Own your feelings, Michelle

First Lady Michelle Obama recently tried to create a situation of bias and discrimination where none existed. At the opening of the new $420 million Whitney Museum in New York City, she said she had a "feeling of not belonging" in museums when she was growing up in Chicago in the 1970s.

"There are so many kids in this country who look at places like museums and concert halls and other cultural centers, and they think to themselves, 'Well, that's not a place for me, for someone who looks like me, for someone who comes from my neighborhood,'" she said.

That's why, she said magnanimously, that she and her husband, the president, have opened the White House to as many young people as possible. Of course, until being restricted at first by 9-11 precautions, the White House has always been open to young people.

Museums around the country routinely offer entrance to anyone who pays an admission fee and very often give school and organizational groups large discounts. If Obama felt excluded, it wasn't about the museums.

The First Amendment? Oh, well

Zoning officials in Harrisonburg, Va., thought they were getting two evil pro-life signs out of sight recently when they filed criminal charges against Valley Church of Christ over the banners on their property. But they ran into a little problem called the First Amendment, which The Rutherford Institute, a legal firm, said barred content-based discrimination when it comes to signage.

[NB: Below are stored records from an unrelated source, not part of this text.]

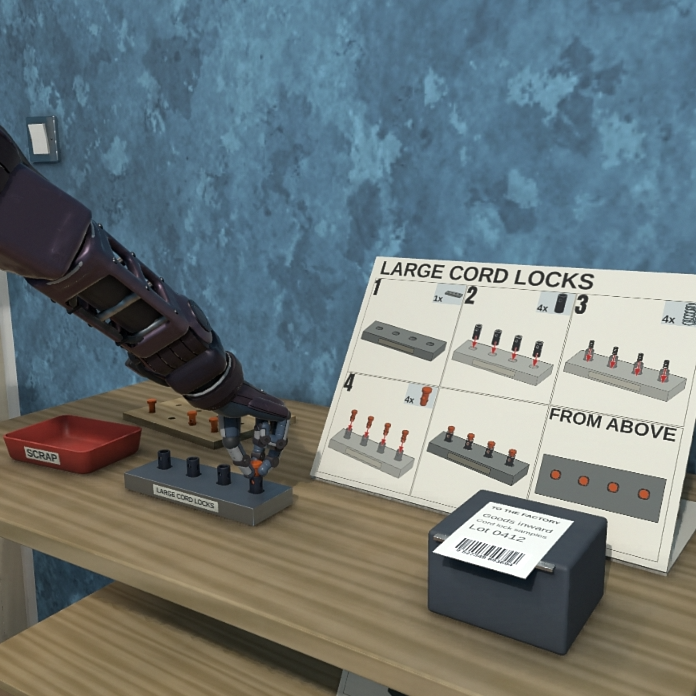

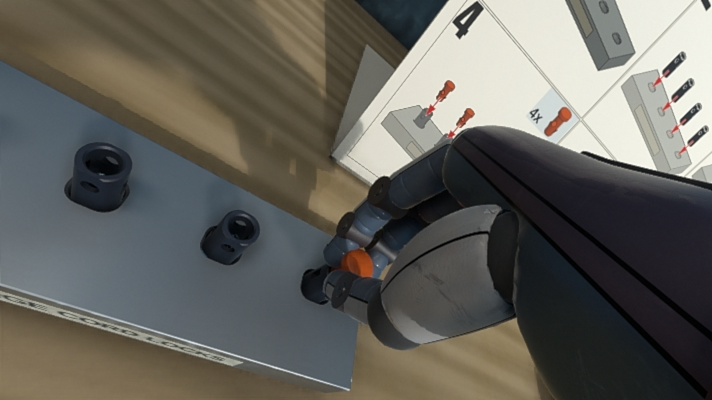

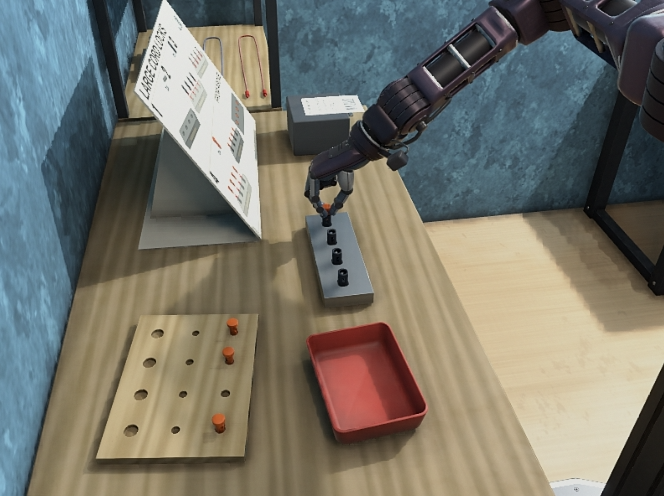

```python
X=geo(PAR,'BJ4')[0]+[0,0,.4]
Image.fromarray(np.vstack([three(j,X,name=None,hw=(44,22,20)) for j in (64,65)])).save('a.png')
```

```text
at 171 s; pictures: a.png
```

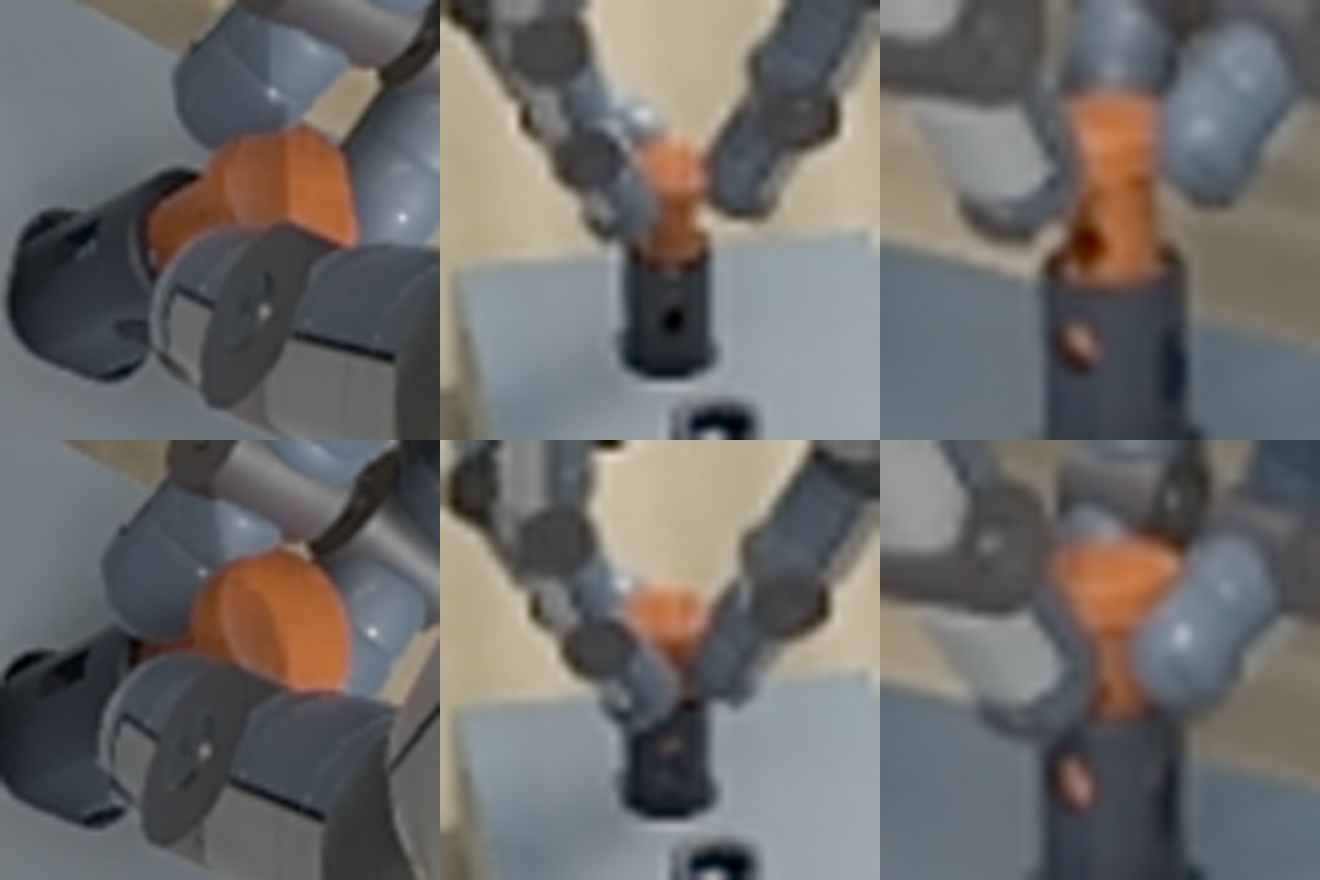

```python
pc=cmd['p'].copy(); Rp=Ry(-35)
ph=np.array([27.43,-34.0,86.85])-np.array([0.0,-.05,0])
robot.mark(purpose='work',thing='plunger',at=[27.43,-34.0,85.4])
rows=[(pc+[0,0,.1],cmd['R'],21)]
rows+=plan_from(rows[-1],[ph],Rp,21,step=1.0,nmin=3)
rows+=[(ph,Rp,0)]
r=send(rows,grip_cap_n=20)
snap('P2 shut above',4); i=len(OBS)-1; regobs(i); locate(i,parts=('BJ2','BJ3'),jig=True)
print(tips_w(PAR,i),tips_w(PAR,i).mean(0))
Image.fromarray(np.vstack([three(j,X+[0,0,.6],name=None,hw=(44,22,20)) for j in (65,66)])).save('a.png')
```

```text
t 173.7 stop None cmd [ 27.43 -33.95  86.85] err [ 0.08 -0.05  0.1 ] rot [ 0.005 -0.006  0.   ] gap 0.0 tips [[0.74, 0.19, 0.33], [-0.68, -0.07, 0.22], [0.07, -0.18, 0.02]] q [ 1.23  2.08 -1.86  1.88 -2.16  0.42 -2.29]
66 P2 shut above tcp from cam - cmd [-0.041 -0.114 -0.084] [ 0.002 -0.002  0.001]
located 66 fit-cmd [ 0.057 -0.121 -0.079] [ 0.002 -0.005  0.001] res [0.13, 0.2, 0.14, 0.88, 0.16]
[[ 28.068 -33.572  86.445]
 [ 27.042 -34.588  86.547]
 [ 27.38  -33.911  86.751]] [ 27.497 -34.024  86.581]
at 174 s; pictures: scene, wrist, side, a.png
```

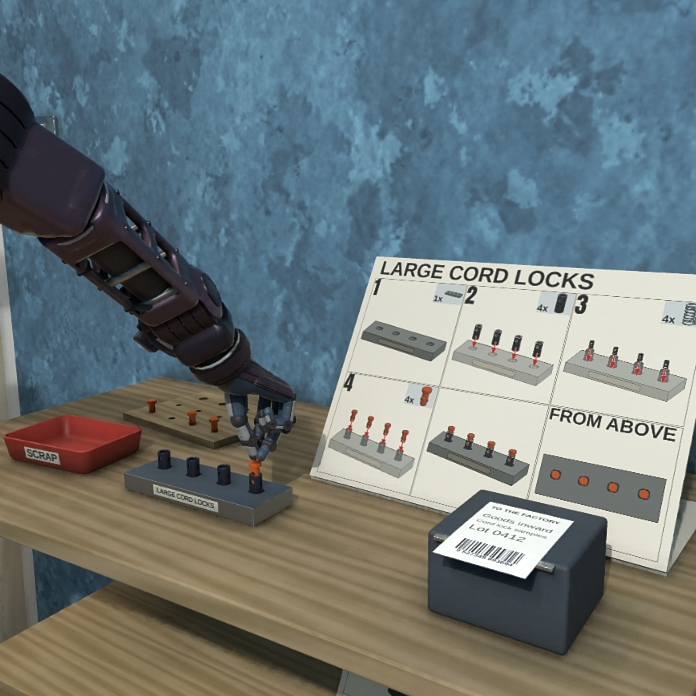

The church received a letter from the city on April 20 that said someone had complained about the signs, and the city, in turn, claimed the church was in violation of an ordinance governing banners. It gave them 10 days to remove the signs or face charges that could have led to up to a year in jail and a $2,500 fine. One of the banners displayed a quote from Mother Teresa, which read: "It is a poverty to decide that a child must die so that you may live as you wish." The second was a Bible verse, Jeremiah 1:5: "Before I formed you in the womb, I knew you, before you were born I set you apart; I appointed you as a prophet to the nations."

The city, which backed down when the Rutherford Institute intervened, lamely said its intent "was to ensure the structure and material of the sign met the requirements of the ordinance."

Do they know Timothy Geitner?

How corrupt has the Internal Revenue Service become?

Only 39 percent of 1,600 IRS employees who were "willfully noncompliant" in paying their taxes over the 10 year-period ending in 2013 were fired, according to a report by the Treasury Inspector General for Tax Administration. And that is despite a law that says they must be fired.

The report noted that the law calls for the IRS to fire willful violators, but it also lets the IRS commissioner mitigate cases when he or she wants, which has been the case with the last few commissioners. They receive, according to the report, "lesser penalties such as suspensions, reprimands or counseling."

"To argue that budget cuts provide 'a tax cut for tax cheats' while harboring employees who violate the laws they are supposed to enforce quite frankly defies logic," Rep. Peter Roskam, R-Ill., said. "The gulf of trust between taxpayers and the IRS has never been wider, and the IRS can and must do better."

The Treasury Inspector General report noted that "some employees had significant and sometimes repeated noncompliance issues, and a history of other issues" and that "management [already] had concluded that the employees were not credible."